Una vez transcurrido el tiempo, literariamente hablando, ¿predomina más la emoción a la hora de plantear una historia? 
       En mi novela La dulzura (2017), para contar una historia de amor en un atentado, solo se podía encarar desde la emociones, a fin de lograr tres objetivos: un ritmo sostenido, que las palabras penetrasen el corazón del lector y que se leyese, pese a la tragedia, de una manera hermosa.

Desde una primera novela, En los hilos del títere (1988), con apenas veinte años, hasta La dulzura (2017), ya con cincuenta, ¿qué ha pasado?
       Las canas de lo vivido te convierten en más cauto y más atrevido en cualquier variante. No es una contradicción, se trata de mezclar con mimo el blanco y el negro que nos habita.



¿Y ese largo silencio literario, de alguna manera, se ha convertido en todo un proceso terapéutico?
       Me resultaba fácil escribir, así que decidí dejar de publicar para seguir escribiendo todos los días y encontrar la dificultad, y al trabajar desde el hallazgo reinventar mi prosa y añadir recursos propios a la técnica literaria.

En un principio, en su novela La dulzura, ¿debemos entender que exista mucha idea sobre el concepto del bien y del mal?
       No. Lo que predomina es la idea de la libertad y que el amor es hijo de la libertad. Los personajes se mueven en los territorios grises que se encuentran entre el bien y el mal, lo que nos hace humanos, lo que sentimos todos, al menos los que nos consideramos decentes desde la moral, en la acción.

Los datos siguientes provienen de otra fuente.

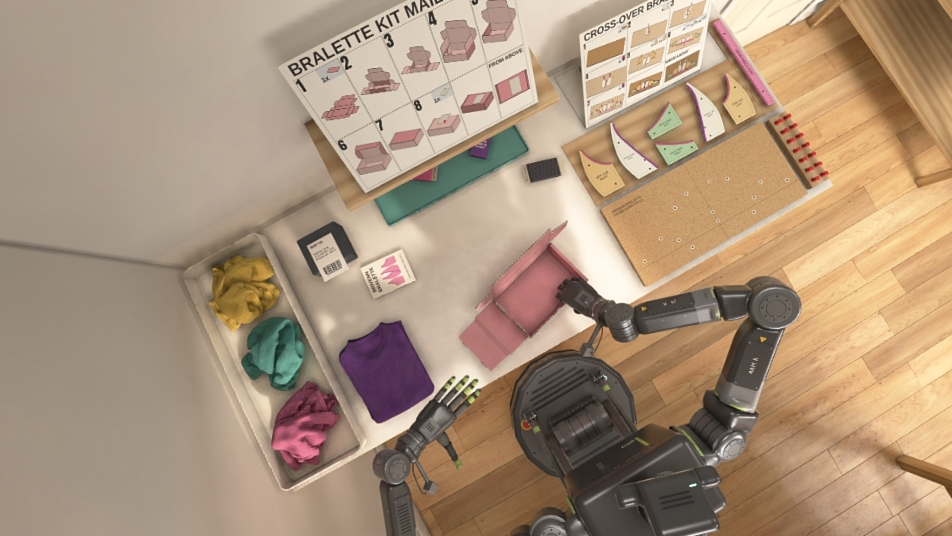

Permítame preguntarle si, ¿detrás de toda tragedia hay algo hermoso?
       Sí. Me reitero. “La dulzura” es un ejercicio de hermosura. Estás triste, llegas a casa, tu pareja o tus hijos te abrazan, la tristeza mengua. Incluso la comedia nace de la tragedia, pues sin conflicto no hay novela. La hermosura es una ética y una estética capaz de desbrozar la senda de la pena.

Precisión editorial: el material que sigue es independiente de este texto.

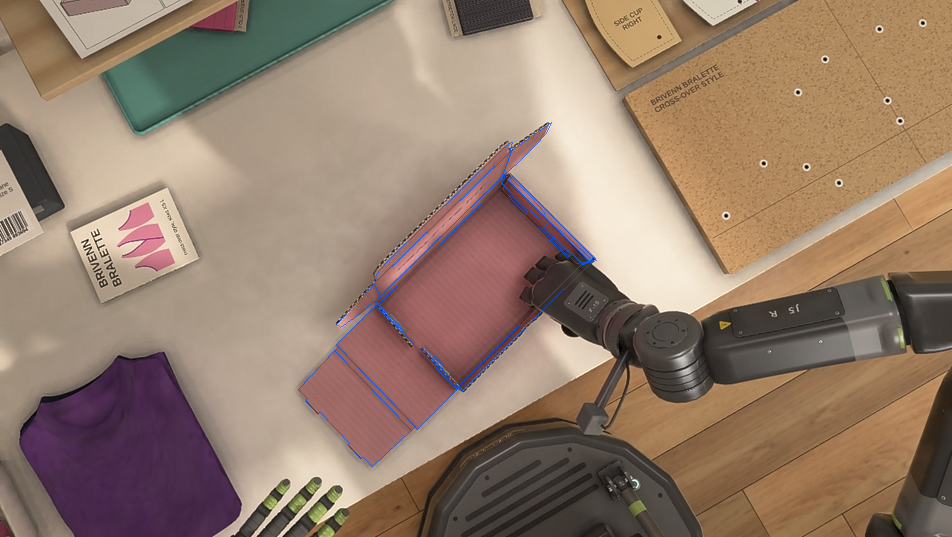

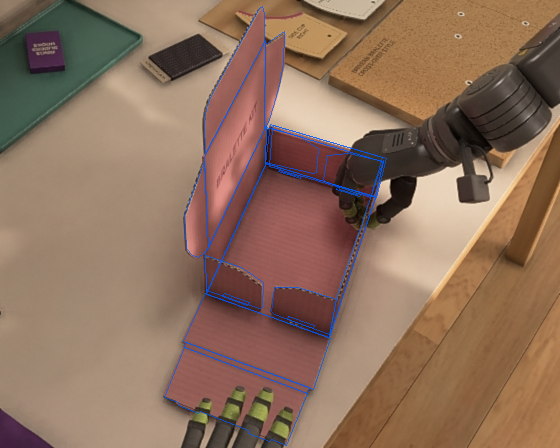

¿El terrorismo debemos, o quizá pueda entenderse como un sentimiento humano?
       ¿El fanatismo asesino es un sentimiento humano? Nunca. Es la desviación más cruenta de lo humano donde los sentimientos no caben y cuyo único diálogo, el nuestro con ellos, en palabras de mi padre, es el de la escoba con la basura.

¿La referencia, inequívoca, a Pedro Casariego, es una deuda de amigo, o en realidad un tema colateral en su novela?
       Ambas, primando el homenaje a lo gigante de su poesía y a su figura bruñida de bondad.

La desaparición de Gadea se convierte en toda una reflexión para justificar la historia de La dulzura?
       No es atributo de una novela justificar nada. La desaparición del personaje protagónico, del que no se sabe si está viva o muerta, responde a la necesidad de contar cómo el amor recíproco que sienten los demás personajes hacia ella nos engrandece y nos hace vulnerables al mismo tiempo, una de nuestra más bellas contradicciones.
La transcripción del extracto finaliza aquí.